Resenha sobre "O céu de Lima", de Juan Gómez Bárcena
Na minha segunda colaboração com o blog do Gustavo Nogy no site do jornal Gazeta do Povo, escrevi sobre o romance "O céu de Lima", de Juan Gómez Bárcena (Editora Alfaguara/ Companhia das Letras).
Entre a realidade e a ficção
por Cassionei Niches Petry
O Céu de Lima (Alfaguara, 248 p.,
tradução de Paulina Wacht e Ari Roitman) é o primeiro romance de Juan
Gómez Bárcena, escritor espanhol de apenas 33 anos. Foi lançado em 2014 e
já mereceu uma tradução por aqui. Isso é algo raro no Brasil, em se tratando de
literatura da língua de Cervantes. O crítico, em casos como esse, geralmente
fica com o pé atrás, ou para recuar ou para se preparar e entrar de sola no
suposto best-seller. A análise positiva da obra, no entanto, feita por colegas de
peso, como o professor Sergius Gonzaga, da UFRGS, não poderia ser desprezada,
por isso resolvi dar uma chance ao autor.
E não me decepcionei. A partir de um caso real, envolvendo o
poeta Juan Ramón Jiménez, o enredo revitaliza a metaficção. Dois jovens
estudantes de Direito da cidade de Lima, no Peru, que sonham em ser poetas,
escrevem cartas ao ainda não “nobelizado” escritor. A época é o início do
século XX, quando Ramón Jiménez recém iniciava sua carreira. Carlos Rodríguez e
José Gálvez, temendo não serem atendidos pelo mestre, decidem “enfeitar a
realidade” e criam uma personagem, Georgina Hübner. Essa brincadeira, que levou
o escritor a se enamorar da falsa interlocutora, resultou anos depois em um
poema, publicado no volume Laberinto.
Gómez Bárcena faz dessa trama uma ficção em que, mais do que
relatar o pitoresco episódio, reflete sobre a escrita, afinal os missivistas
questionam a elaboração do texto, a construção da personagem (“Georgina vai ser
órfã? Terá algum traço de sangue indígena, ou a cútis marmórea das brancas?
Qual é sua idade exata e o que quer de Juan Ramón?”), o desenrolar do enredo, o
efeito que pretende causar no receptor, a reescrita.
Além disso, um dos temas presentes é a diferença de classes.
Os protagonistas são ricos, os “señoritos”, um deles de uma família tradicional
limenha, o outro de uma família de origem pobre que enriqueceu no comércio da
borracha: “(...) mas isto, bem mais que
uma coincidência, é quase uma obviedade. Em 1904 a amizade entre pessoas de
classes sociais diferentes é como uma espécie de literatura fantástica (...).”

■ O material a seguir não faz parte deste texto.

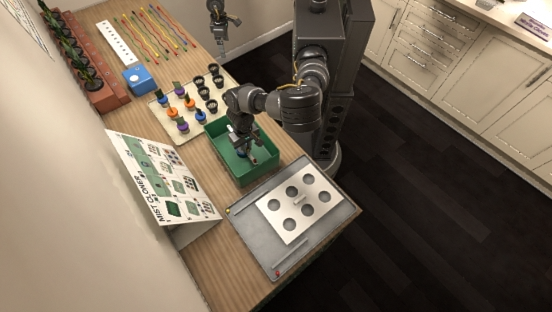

Outro amigo deles, Sandoval, é anarquista e se torna líder de uma greve no
porto. Enquanto ele tem, digamos, uma preocupação social, Carlos e José pensam
apenas em literatura: “Não podemos
esquecer que eles acreditam ser poetas, e esta fé lhes proporciona uma ligeira
elevação acima do solo, um desapego distraído a tudo o que lembre a realidade e
suas prosaicas convenções.”
Presença marcante também é a do “bacharel Cristóbal, especialista em missivas amorosas e galanteios por
correspondência”, um escriba que presta seus serviços na rua. Ele se torna
uma espécie de consultor da dupla, lhes dando dicas de como a “prima” deles
(pois não revelam que são os reais autores das correspondências) pode
conquistar o poeta e constatar se este está se mostrando interessado a partir
de suas respostas. São do bacharel as boas tiradas sobre o amor e a escrita a
respeito deste tema: “Desista, meu amigo:
o amor, como você o entende, foi inventado pela literatura, tal como Goethe deu
o suicídio aos alemães. Não somos nós que escrevemos os romances, são os
romances que nos escrevem...”
Vale comparar a diferença da troca de correspondência entre
leitor e escritor no início do século passado e atualmente. Se antes era
preciso esperar semanas para uma carta chegar a seu destinatário e este enviar
uma resposta, hoje o leitor tem acesso a seu autor preferido de forma mais
rápida, ainda mais se ambos utilizam as redes sociais. “Fakes” como Georgina também proliferam mais facilmente. Por isso, o
leitor deve entender quando o escritor ignora um e-mail ou uma mensagem nas
redes sociais, afinal é impossível atender a todo mundo. Por outro lado, essa
“proximidade” muitas vezes mostra um escritor distante da nossa idealização. A
decepção pode ser grande.
O Céu de Lima, enfim, joga com a realidade e a
ficção com bastante eficiência, sendo também uma espécie de ensaio sobre o
fazer literário e também sobre o amor. Um bom romance.